As reported by CNN, “Brown was shot twice, including once in the back of the head, by Pasquotank County sheriff’s deputies in Elizabeth City, North Carolina, on April 21 when they attempted to serve two felony warrants and a search warrant, Womble said. Four body-camera videos shown to the public for the first time showed the entirety of the incident, which lasts 44 seconds from the time officers exit their vehicle to the time Brown is removed from his.”
The videos show that uniformed law enforcement officers arrived in a marked police truck to arrest Brown and surrounded him as he sat inside his vehicle.

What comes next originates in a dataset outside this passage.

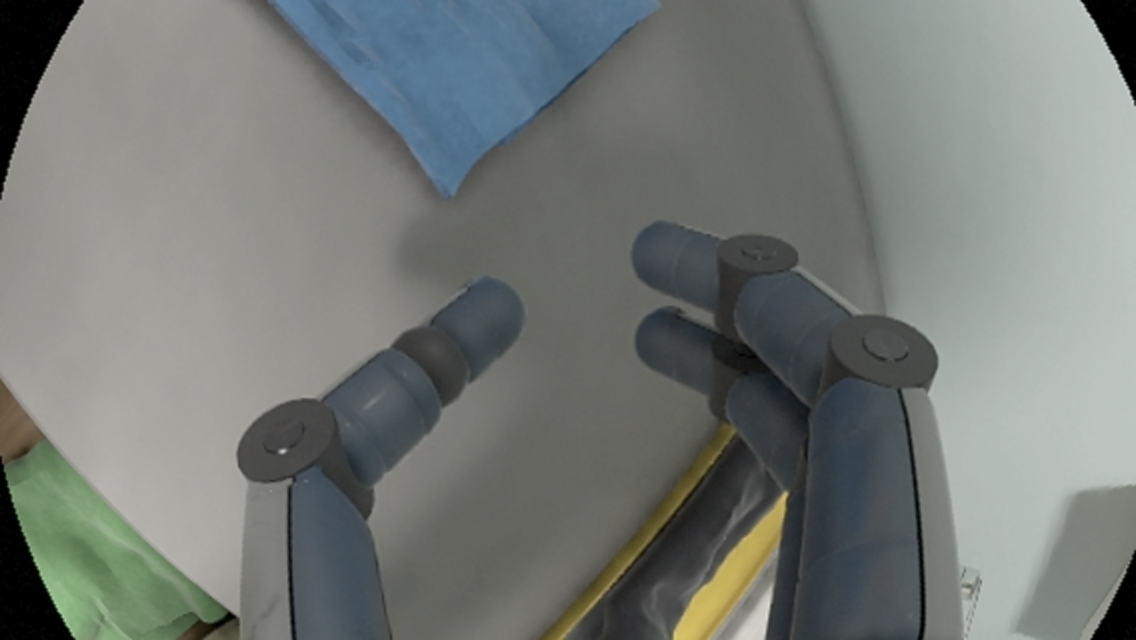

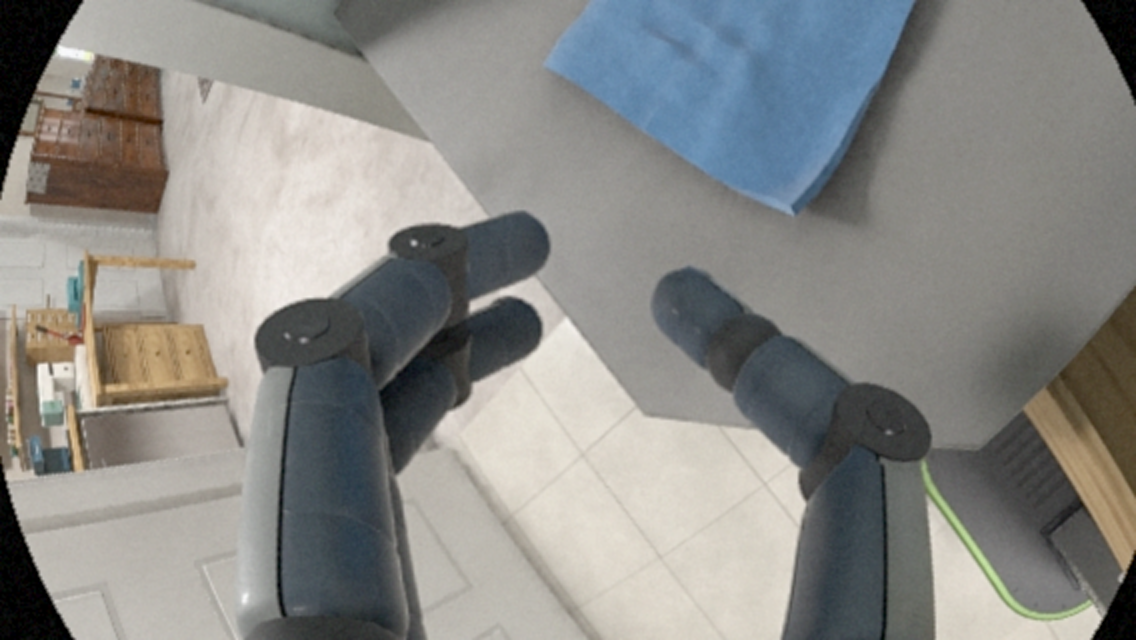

They ordered him to stop the car, Womble said, but Brown instead reversed his car into a corner, pulling a deputy who was trying to open the car door off his feet. Brown then accelerated forward in his attempt to flee, forcing the deputy to jump out of the way, the videos show.
After Brown’s vehicle drove toward the deputy, a sergeant on scene then fired into the front window, the videos show. The car continued forward, and officers fired several more shots at Brown from the side and through the back windshield, he said. Brown’s vehicle accelerated across a vacant lot and drove at another officer sitting in an unmarked police vehicle, which accelerated to avoid a collision, Womble said.
Brown’s vehicle finally came to a rest against a tree, and the officers removed Brown and called for emergency services, he said.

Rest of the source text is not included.